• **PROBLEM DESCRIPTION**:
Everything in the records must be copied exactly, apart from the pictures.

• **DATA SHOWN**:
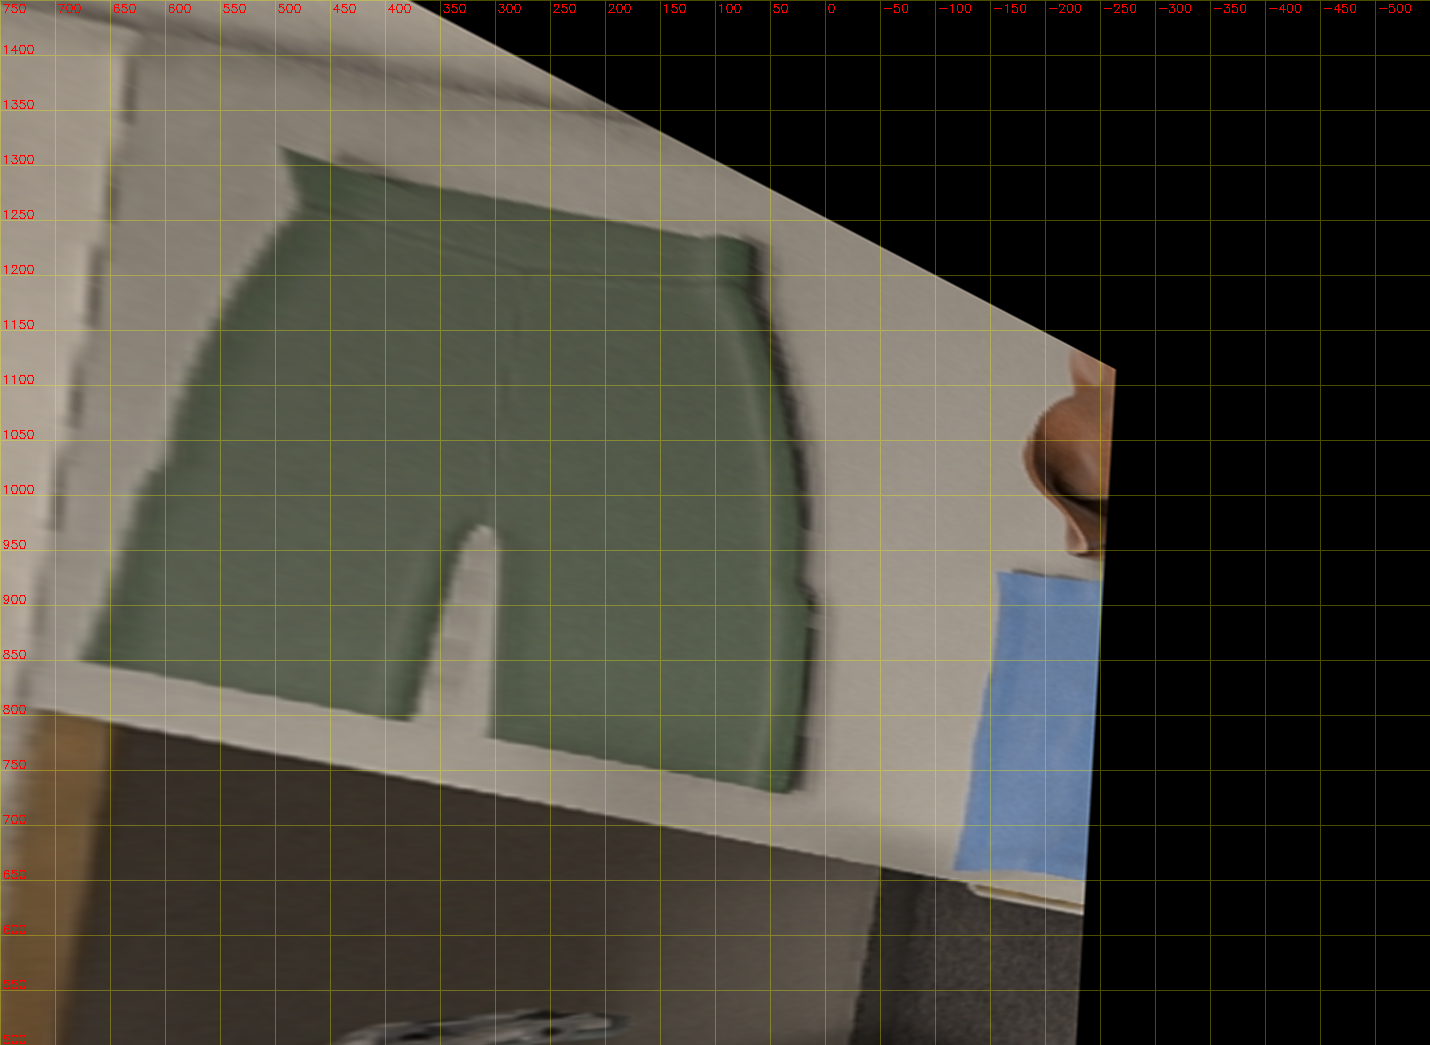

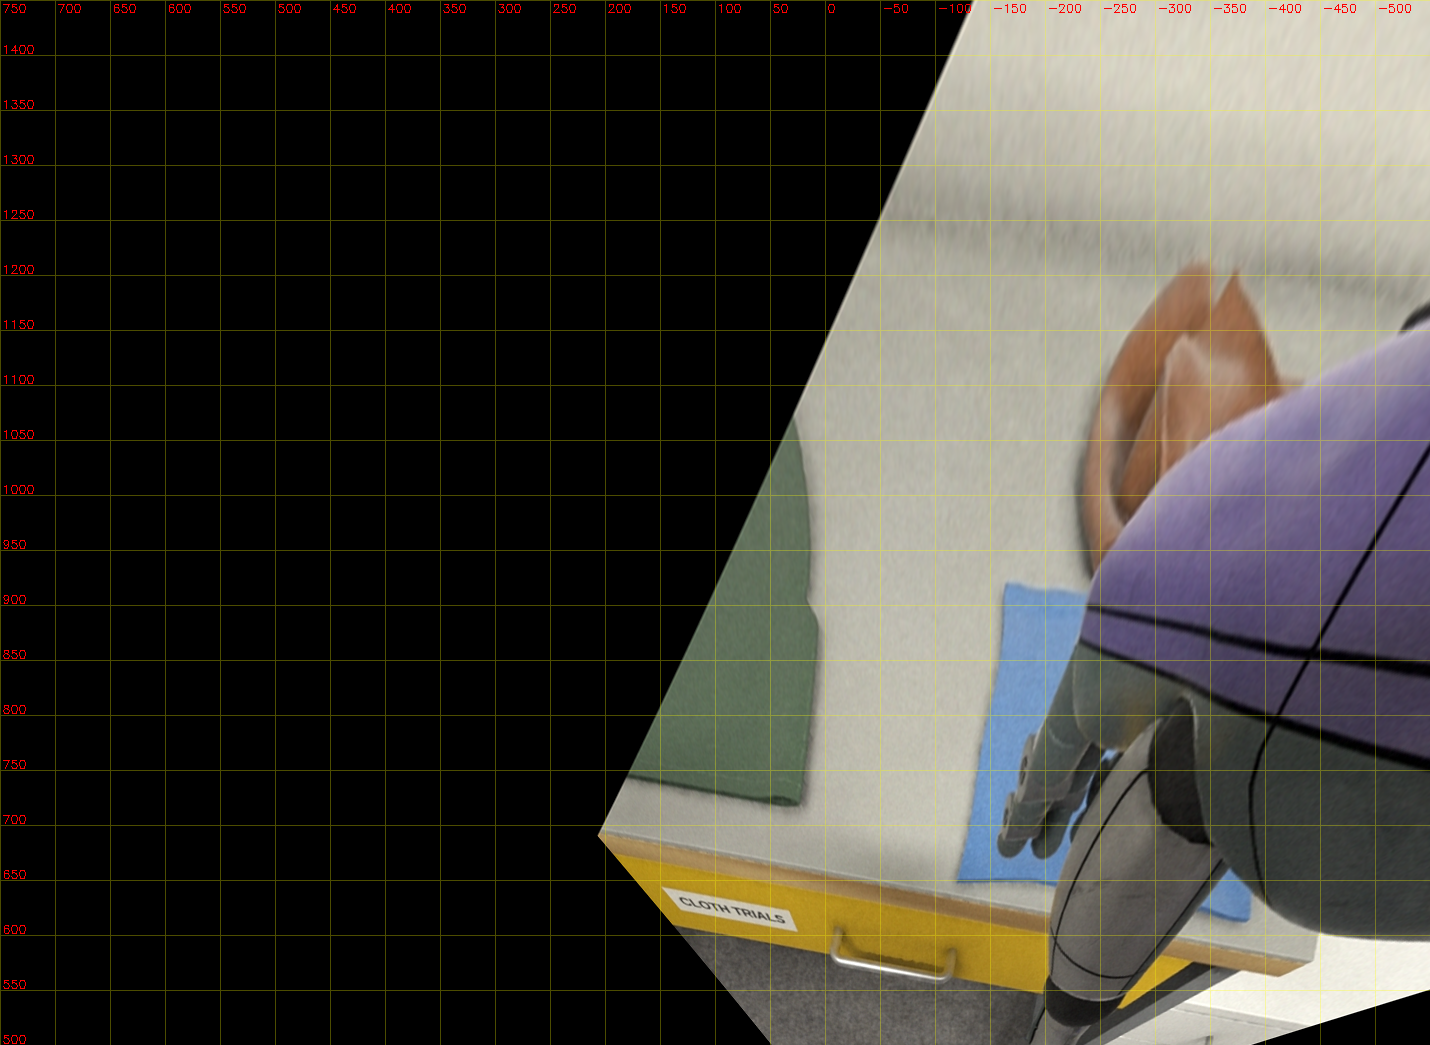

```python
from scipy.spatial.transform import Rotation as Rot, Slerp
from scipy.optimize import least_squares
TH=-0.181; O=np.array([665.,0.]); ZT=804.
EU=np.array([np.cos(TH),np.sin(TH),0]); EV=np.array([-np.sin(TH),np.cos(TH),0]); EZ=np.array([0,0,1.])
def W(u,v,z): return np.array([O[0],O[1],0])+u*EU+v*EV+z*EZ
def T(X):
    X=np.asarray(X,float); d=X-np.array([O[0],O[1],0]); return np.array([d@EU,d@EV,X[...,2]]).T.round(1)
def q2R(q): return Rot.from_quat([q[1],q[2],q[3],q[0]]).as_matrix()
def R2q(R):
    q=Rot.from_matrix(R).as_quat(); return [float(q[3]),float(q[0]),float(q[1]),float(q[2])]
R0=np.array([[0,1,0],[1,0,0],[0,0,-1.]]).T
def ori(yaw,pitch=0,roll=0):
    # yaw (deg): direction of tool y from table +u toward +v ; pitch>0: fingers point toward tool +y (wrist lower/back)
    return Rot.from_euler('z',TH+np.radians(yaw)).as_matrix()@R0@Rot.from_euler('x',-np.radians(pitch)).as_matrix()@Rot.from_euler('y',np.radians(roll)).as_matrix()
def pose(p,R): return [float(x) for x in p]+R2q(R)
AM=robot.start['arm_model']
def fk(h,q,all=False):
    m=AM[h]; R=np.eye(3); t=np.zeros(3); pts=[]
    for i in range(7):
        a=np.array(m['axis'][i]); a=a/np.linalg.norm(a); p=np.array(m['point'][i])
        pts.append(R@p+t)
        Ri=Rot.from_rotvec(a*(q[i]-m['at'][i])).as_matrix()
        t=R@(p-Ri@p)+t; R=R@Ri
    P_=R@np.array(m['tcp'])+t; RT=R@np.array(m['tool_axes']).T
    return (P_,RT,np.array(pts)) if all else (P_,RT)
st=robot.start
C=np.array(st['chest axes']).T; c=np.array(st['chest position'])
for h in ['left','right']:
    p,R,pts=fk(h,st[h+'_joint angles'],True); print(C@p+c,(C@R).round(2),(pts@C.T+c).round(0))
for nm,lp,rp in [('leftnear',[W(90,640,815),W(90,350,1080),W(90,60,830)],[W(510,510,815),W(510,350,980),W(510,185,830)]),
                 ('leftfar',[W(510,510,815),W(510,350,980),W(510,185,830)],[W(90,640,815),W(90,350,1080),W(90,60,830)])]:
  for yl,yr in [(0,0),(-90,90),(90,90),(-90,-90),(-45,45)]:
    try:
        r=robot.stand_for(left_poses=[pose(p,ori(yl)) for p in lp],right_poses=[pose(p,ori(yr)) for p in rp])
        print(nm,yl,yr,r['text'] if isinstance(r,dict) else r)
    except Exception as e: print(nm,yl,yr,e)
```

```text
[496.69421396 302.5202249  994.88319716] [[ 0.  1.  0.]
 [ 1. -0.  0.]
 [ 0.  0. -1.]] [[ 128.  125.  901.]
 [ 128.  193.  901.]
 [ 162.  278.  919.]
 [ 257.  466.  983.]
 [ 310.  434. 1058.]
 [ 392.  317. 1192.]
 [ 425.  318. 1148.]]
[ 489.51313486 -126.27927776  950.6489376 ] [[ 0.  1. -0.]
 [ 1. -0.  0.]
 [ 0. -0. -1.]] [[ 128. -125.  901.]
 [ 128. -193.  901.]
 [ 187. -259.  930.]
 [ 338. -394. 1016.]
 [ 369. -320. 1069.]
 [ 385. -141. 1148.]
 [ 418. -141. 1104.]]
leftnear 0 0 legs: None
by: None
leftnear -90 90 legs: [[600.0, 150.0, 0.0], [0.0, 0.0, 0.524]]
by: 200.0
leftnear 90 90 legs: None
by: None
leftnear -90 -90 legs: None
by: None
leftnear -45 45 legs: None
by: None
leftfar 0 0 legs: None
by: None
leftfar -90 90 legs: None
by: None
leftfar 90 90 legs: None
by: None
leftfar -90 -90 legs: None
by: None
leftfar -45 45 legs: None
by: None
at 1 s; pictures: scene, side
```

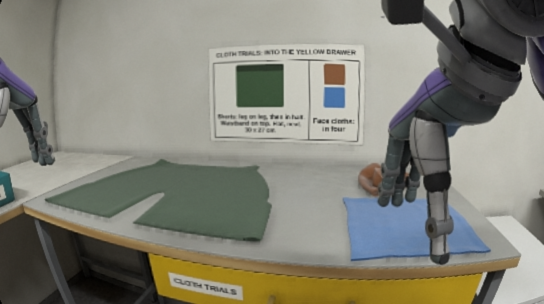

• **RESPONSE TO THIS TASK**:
```python
from scipy.spatial.transform import Rotation as Rot, Slerp
from scipy.optimize import least_squares
TH=-0.181; O=np.array([665.,0.]); ZT=804.
EU=np.array([np.cos(TH),np.sin(TH),0]); EV=np.array([-np.sin(TH),np.cos(TH),0]); EZ=np.array([0,0,1.])
def W(u,v,z): return np.array([O[0],O[1],0])+u*EU+v*EV+z*EZ
def T(X):
    X=np.asarray(X,float); d=X-np.array([O[0],O[1],0]); return np.array([d@EU,d@EV,X[...,2]]).T.round(1)
def q2R(q): return Rot.from_quat([q[1],q[2],q[3],q[0]]).as_matrix()
def R2q(R):
    q=Rot.from_matrix(R).as_quat(); return [float(q[3]),float(q[0]),float(q[1]),float(q[2])]
R0=np.array([[0,1,0],[1,0,0],[0,0,-1.]]).T
def ori(yaw,pitch=0,roll=0):
    # yaw (deg): direction of tool y from table +u toward +v ; pitch>0: fingers point toward tool +y (wrist lower/back)
    return Rot.from_euler('z',TH+np.radians(yaw)).as_matrix()@R0@Rot.from_euler('x',-np.radians(pitch)).as_matrix()@Rot.from_euler('y',np.radians(roll)).as_matrix()
def pose(p,R): return [float(x) for x in p]+R2q(R)
AM=robot.start['arm_model']
def fk(h,q,all=False):
    m=AM[h]; R=np.eye(3); t=np.zeros(3); pts=[]
    for i in range(7):
        a=np.array(m['axis'][i]); a=a/np.linalg.norm(a); p=np.array(m['point'][i])
        pts.append(R@p+t)
        Ri=Rot.from_rotvec(a*(q[i]-m['at'][i])).as_matrix()
        t=R@(p-Ri@p)+t; R=R@Ri
    P_=R@np.array(m['tcp'])+t; RT=R@np.array(m['tool_axes']).T
    return (P_,RT,np.array(pts)) if all else (P_,RT)
st=robot.start
C=np.array(st['chest axes']).T; c=np.array(st['chest position'])
for h in ['left','right']:
    p,R,pts=fk(h,st[h+'_joint angles'],True); print(C@p+c,(C@R).round(2),(pts@C.T+c).round(0))
for nm,lp,rp in [('leftnear',[W(90,640,815),W(90,350,1080),W(90,60,830)],[W(510,510,815),W(510,350,980),W(510,185,830)]),
                 ('leftfar',[W(510,510,815),W(510,350,980),W(510,185,830)],[W(90,640,815),W(90,350,1080),W(90,60,830)])]:
  for yl,yr in [(0,0),(-90,90),(90,90),(-90,-90),(-45,45)]:
    try:
        r=robot.stand_for(left_poses=[pose(p,ori(yl)) for p in lp],right_poses=[pose(p,ori(yr)) for p in rp])
        print(nm,yl,yr,r['text'] if isinstance(r,dict) else r)
    except Exception as e: print(nm,yl,yr,e)
```

```text
[496.69421396 302.5202249  994.88319716] [[ 0.  1.  0.]
 [ 1. -0.  0.]
 [ 0.  0. -1.]] [[ 128.  125.  901.]
 [ 128.  193.  901.]
 [ 162.  278.  919.]
 [ 257.  466.  983.]
 [ 310.  434. 1058.]
 [ 392.  317. 1192.]
 [ 425.  318. 1148.]]
[ 489.51313486 -126.27927776  950.6489376 ] [[ 0.  1. -0.]
 [ 1. -0.  0.]
 [ 0. -0. -1.]] [[ 128. -125.  901.]
 [ 128. -193.  901.]
 [ 187. -259.  930.]
 [ 338. -394. 1016.]
 [ 369. -320. 1069.]
 [ 385. -141. 1148.]
 [ 418. -141. 1104.]]
leftnear 0 0 legs: None
by: None
leftnear -90 90 legs: [[600.0, 150.0, 0.0], [0.0, 0.0, 0.524]]
by: 200.0
leftnear 90 90 legs: None
by: None
leftnear -90 -90 legs: None
by: None
leftnear -45 45 legs: None
by: None
leftfar 0 0 legs: None
by: None
leftfar -90 90 legs: None
by: None
leftfar 90 90 legs: None
by: None
leftfar -90 -90 legs: None
by: None
leftfar -45 45 legs: None
by: None
at 1 s; pictures: scene, side
```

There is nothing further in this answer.